It’s National Parks Week!

US National Parks Waive Their Entrance Fee for a Day

It’s National Parks Week!

Sylvia was impressed by Zion Canyon, one of the most visited of the National Parks.

US National Parks offered free admission on Saturday, April 20. Did you take advantage?

Many people have likely heard about the entrance fee increases in National Parks. While some ghastly numbers were bandied about as trial balloons early in the process, the actual fee increases ended amounting to, in most cases, only a few dollars.

What many people don’t know, and the USNPS website helpfully points out, is that fewer than one third of the national park units charge any admission at all!* Whoopee!

Haleakala National Park
The weird landscapes of Hawaii’s Haleakala Volcano made it among the most memorable National Parks we have visited.

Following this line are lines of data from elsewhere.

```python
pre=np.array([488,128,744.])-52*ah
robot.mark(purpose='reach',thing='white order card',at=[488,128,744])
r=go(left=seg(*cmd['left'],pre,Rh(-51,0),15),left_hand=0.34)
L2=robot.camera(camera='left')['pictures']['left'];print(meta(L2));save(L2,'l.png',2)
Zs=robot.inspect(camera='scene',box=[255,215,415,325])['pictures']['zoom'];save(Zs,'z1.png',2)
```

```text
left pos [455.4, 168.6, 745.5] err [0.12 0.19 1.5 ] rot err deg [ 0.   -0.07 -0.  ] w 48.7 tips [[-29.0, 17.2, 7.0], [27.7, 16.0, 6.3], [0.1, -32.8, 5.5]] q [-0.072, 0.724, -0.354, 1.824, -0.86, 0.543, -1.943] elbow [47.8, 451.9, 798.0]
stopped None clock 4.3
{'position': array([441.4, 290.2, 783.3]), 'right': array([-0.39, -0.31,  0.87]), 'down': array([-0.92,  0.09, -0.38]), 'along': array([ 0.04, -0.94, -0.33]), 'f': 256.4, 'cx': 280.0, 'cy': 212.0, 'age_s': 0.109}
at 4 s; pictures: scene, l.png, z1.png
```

But see that asterisk? There’s always a catch. In this case, it refers to the fact that what the phrase really should say is, “Less than one third of the national park units charge admission, but most of those that don’t are the ones you probably don’t care about!” 🙂

In fact, most of them aren’t national parks at all. Most are historic sites, monuments, ‘heritage sites’ and other quasi-park units. These are very important in their own right of course, but not the sorts of things most people think of when the hear the words, “National Park.”

The ones you probably ARE thinking of — Grand Canyon, Yellowstone, Yosemeti, Rocky Mountain, Zion, Denali, Glacier, Mt. Rainier — yeah, you’re gonna pay to get into any of them.

Does the Grand Canyon charge a fee? You bet your butte it does.

There are some VERY good national parks that don’t charge a fee. For example…North Cascades and Great Basin National Parks. They are less visited because they are very remote, and fairly undeveloped by NPS standards.

There is one notable exception to this, of course. Great Smoky Mountains NP is popular and charges NO admissions fee at all. This is in fact part of the reason for its staggering popularity. Eleven Million people visit annually…double the number of the next park on the list, which is the Grand Canyon.

Mt. Cammerer Fire Tower
GSMNP has many great views like this one from Mt. Cammerer, but what it has mostly is crowds.

We have opined many times about the crowds in GSMNP, and the fact that the crowds are one of the things that have caused us to conclude that the overall experience of this popular park is somewhat overrated, at least for hiking.

However, everything needs to be put in perspective. Earlier this week I blogged about Notre Dame of Paris Cathedral, recently damaged by fire. That single BUILDING routinely got MORE visitors per year than the entire Great Smoky Mountain National Park, which is 800 square miles of territory.  I knew the place was crowded, but…

Note that if you want to camp, stay in a lodge, buy firewood, a cheeseburger or an overpriced hoodie at ANY national park…you are going to pay something. Cheeseburgers aren’t handed out for free. Hoodies are not either as Brian can attest.

Brian (now Sylvia’s) Shenandoah Hoodie was an impulse purchase…the impulse being, he was freezing his ass off and that was the only thing in the gift shop that fit.

Many National Parks also have a fee for certain ‘attractions’ within the park. For example, you don’t have to pay to get into Great Basin NP, but you do have to pay to tour Lehman Caves, one of its signature attractions.

Brian trudges through Bryce Canyon, which gets much less visitation than Zion.

Also, if you happen to be a fourth grader, you can get into ANY park free as part of the ‘Every Kid in a Park‘ program. Brian, who is a former fourth grader and still maintains much of the maturity of one, states that this is totally NOT FAIR and that fourth graders get EVERYTHING.

Our recommendation to all Americans is to see as many of the US National Parks, among our greatest American treasures, as possible, and see them as often as possible. And be sure to go out west and visit all the big ones.

Kings Canyon remains one of Brian’s less visited favorites.

Brian has visited seven of the top ten most visited National Parks in the US. If you follow the blog you might be able to tell which three he’s still yet to check off his list. Hint…one of them is the closest REAL National Park to his birthplace in Boston. Yeah, he never made it to —–. He was too busy with the White Mountains.

But he aims to change this someday. In fact he aims to visit MOST of the big National Park units. He just has a hard time getting up for some of them…Indiana Sand Dunes for example. You are telling me those dunes are better than Jockey’s Ridge State Park?

Visit your National Parks soon! (But go out of season and go to a less visited one. You won’t be sorry!)